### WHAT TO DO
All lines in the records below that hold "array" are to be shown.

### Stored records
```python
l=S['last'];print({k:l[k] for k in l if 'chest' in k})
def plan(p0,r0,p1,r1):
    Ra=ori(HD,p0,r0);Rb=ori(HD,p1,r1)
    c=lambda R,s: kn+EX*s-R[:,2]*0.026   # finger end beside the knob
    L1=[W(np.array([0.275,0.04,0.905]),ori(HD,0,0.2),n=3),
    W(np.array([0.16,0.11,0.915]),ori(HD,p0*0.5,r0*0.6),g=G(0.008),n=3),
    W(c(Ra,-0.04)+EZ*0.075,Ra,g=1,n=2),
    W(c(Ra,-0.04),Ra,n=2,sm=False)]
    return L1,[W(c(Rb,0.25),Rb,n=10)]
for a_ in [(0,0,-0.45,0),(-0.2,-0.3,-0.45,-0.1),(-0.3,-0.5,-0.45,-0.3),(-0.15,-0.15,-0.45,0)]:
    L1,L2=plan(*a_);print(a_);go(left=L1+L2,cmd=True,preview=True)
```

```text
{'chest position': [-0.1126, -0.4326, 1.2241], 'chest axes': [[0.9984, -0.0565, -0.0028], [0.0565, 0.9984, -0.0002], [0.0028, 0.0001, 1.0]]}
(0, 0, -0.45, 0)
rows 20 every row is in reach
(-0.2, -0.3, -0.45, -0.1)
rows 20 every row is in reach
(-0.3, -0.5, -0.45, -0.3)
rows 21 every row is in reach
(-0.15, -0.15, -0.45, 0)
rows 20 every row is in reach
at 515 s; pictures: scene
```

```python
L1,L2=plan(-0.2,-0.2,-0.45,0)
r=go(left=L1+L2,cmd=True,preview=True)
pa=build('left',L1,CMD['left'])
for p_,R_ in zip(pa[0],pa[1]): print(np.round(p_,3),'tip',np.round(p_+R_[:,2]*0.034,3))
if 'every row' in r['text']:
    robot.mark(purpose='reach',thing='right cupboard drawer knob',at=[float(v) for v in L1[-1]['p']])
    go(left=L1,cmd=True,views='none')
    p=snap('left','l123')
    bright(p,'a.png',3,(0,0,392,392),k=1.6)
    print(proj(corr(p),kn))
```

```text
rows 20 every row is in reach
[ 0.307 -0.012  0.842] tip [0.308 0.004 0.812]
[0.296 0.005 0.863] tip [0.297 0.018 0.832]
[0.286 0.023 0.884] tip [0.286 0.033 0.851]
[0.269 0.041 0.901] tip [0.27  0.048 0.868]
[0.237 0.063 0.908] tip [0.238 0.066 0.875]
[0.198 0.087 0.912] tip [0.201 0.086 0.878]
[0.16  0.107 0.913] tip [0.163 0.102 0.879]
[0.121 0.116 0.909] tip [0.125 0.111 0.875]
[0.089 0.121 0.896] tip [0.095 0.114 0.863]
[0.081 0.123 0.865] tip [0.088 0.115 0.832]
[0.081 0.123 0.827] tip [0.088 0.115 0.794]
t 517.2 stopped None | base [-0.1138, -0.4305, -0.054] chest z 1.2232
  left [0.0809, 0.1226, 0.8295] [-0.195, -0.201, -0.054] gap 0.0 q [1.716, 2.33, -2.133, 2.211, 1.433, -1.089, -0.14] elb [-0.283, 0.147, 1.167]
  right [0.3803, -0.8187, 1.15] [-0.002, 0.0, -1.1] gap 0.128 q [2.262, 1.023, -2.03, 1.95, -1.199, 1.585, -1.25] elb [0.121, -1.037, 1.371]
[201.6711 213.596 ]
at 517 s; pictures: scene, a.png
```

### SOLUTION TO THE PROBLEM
    L1=[W(np.array([0.275,0.04,0.905]),ori(HD,0,0.2),n=3),
    W(np.array([0.16,0.11,0.915]),ori(HD,p0*0.5,r0*0.6),g=G(0.008),n=3),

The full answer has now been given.